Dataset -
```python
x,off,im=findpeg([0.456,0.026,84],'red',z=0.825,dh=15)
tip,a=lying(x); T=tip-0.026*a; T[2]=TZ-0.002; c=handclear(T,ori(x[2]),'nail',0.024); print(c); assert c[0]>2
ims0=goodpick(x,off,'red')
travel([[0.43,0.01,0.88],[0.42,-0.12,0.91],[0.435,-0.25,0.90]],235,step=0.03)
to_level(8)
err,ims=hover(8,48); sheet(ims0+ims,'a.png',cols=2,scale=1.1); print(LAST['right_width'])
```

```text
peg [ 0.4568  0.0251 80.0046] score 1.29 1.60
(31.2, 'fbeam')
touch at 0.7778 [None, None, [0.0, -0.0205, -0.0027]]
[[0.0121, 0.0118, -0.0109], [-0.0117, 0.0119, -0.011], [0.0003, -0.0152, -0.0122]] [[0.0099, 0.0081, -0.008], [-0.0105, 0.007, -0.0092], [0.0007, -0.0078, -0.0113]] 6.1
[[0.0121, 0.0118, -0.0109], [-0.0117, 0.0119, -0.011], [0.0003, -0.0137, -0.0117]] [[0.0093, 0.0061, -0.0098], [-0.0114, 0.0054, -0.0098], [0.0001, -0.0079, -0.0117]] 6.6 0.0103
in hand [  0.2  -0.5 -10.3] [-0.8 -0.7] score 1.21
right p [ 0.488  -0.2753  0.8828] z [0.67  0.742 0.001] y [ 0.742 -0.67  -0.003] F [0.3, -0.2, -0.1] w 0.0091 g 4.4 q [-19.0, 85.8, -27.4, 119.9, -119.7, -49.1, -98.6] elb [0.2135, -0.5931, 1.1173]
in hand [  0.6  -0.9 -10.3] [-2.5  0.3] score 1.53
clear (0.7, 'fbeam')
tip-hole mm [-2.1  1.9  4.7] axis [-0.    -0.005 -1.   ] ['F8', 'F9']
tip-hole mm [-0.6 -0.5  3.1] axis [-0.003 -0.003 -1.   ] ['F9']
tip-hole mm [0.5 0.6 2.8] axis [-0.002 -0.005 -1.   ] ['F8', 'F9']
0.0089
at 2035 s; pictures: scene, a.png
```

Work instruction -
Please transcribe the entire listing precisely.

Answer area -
```python
x,off,im=findpeg([0.456,0.026,84],'red',z=0.825,dh=15)
tip,a=lying(x); T=tip-0.026*a; T[2]=TZ-0.002; c=handclear(T,ori(x[2]),'nail',0.024); print(c); assert c[0]>2
ims0=goodpick(x,off,'red')
travel([[0.43,0.01,0.88],[0.42,-0.12,0.91],[0.435,-0.25,0.90]],235,step=0.03)
to_level(8)
err,ims=hover(8,48); sheet(ims0+ims,'a.png',cols=2,scale=1.1); print(LAST['right_width'])
```

```text
peg [ 0.4568  0.0251 80.0046] score 1.29 1.60
(31.2, 'fbeam')
touch at 0.7778 [None, None, [0.0, -0.0205, -0.0027]]
[[0.0121, 0.0118, -0.0109], [-0.0117, 0.0119, -0.011], [0.0003, -0.0152, -0.0122]] [[0.0099, 0.0081, -0.008], [-0.0105, 0.007, -0.0092], [0.0007, -0.0078, -0.0113]] 6.1
[[0.0121, 0.0118, -0.0109], [-0.0117, 0.0119, -0.011], [0.0003, -0.0137, -0.0117]] [[0.0093, 0.0061, -0.0098], [-0.0114, 0.0054, -0.0098], [0.0001, -0.0079, -0.0117]] 6.6 0.0103
in hand [  0.2  -0.5 -10.3] [-0.8 -0.7] score 1.21
right p [ 0.488  -0.2753  0.8828] z [0.67  0.742 0.001] y [ 0.742 -0.67  -0.003] F [0.3, -0.2, -0.1] w 0.0091 g 4.4 q [-19.0, 85.8, -27.4, 119.9, -119.7, -49.1, -98.6] elb [0.2135, -0.5931, 1.1173]
in hand [  0.6  -0.9 -10.3] [-2.5  0.3] score 1.53
clear (0.7, 'fbeam')
tip-hole mm [-2.1  1.9  4.7] axis [-0.    -0.005 -1.   ] ['F8', 'F9']
tip-hole mm [-0.6 -0.5  3.1] axis [-0.003 -0.003 -1.   ] ['F9']
tip-hole mm [0.5 0.6 2.8] axis [-0.002 -0.005 -1.   ] ['F8', 'F9']
0.0089
at 2035 s; pictures: scene, a.png
```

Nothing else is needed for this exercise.